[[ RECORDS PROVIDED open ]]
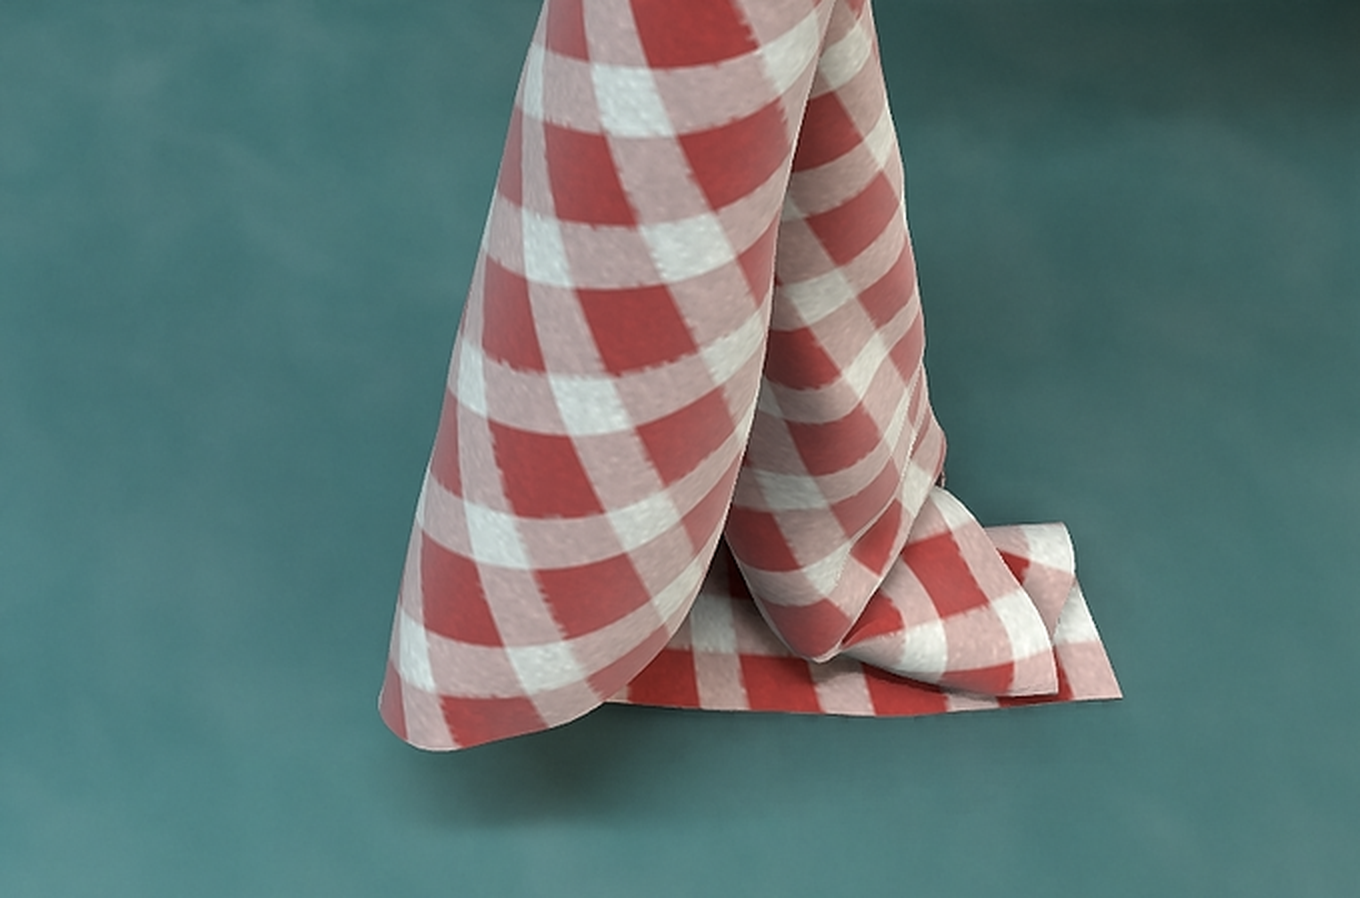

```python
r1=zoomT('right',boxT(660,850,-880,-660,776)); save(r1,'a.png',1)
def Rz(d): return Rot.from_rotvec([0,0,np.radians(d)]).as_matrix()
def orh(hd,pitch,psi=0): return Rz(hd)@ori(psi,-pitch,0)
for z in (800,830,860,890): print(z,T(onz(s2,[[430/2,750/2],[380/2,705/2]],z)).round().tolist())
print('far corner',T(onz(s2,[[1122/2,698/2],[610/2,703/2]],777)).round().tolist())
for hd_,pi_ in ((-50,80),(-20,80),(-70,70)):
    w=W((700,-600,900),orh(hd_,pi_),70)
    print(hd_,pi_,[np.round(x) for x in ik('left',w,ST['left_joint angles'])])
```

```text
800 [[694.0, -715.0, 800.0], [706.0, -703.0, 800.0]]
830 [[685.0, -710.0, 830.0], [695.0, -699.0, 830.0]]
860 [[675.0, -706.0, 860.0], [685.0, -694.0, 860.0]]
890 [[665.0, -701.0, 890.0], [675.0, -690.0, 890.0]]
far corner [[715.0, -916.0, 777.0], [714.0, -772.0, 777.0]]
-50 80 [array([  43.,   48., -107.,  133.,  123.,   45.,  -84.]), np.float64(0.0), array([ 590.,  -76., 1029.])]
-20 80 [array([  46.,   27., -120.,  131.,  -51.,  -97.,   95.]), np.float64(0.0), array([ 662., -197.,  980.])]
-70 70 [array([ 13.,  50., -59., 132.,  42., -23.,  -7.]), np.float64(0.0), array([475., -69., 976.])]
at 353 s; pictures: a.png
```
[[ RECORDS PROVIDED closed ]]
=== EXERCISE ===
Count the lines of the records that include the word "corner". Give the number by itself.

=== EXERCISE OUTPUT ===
2